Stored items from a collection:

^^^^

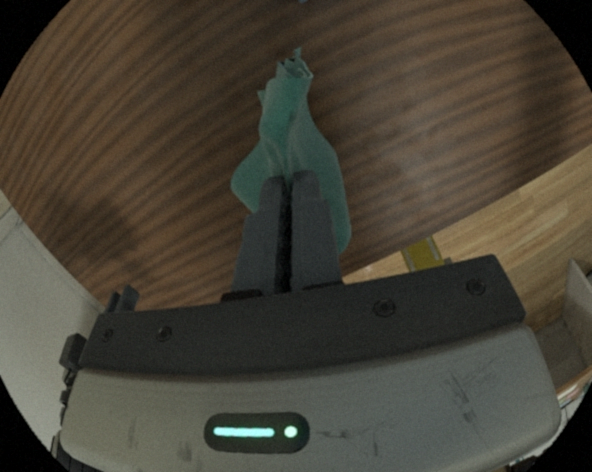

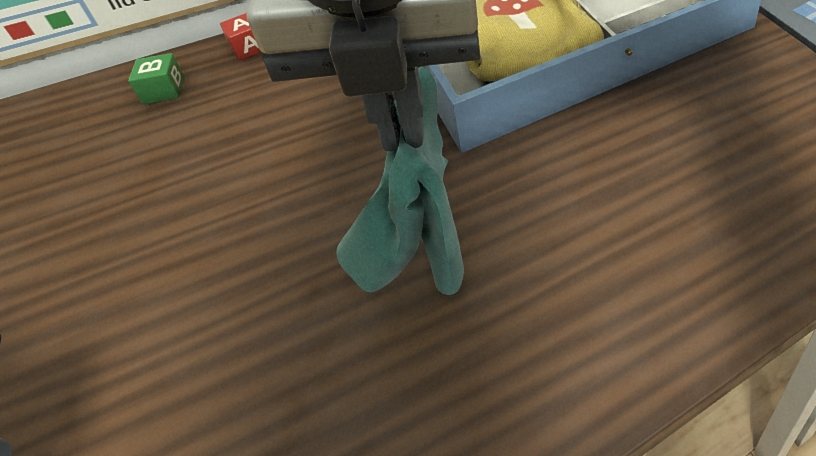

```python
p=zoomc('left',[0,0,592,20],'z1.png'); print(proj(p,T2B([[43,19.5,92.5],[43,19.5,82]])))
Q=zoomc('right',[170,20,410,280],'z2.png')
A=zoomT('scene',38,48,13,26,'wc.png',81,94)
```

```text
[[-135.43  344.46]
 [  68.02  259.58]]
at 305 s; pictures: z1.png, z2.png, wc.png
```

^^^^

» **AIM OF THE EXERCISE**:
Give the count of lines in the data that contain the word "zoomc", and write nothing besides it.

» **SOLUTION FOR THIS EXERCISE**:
2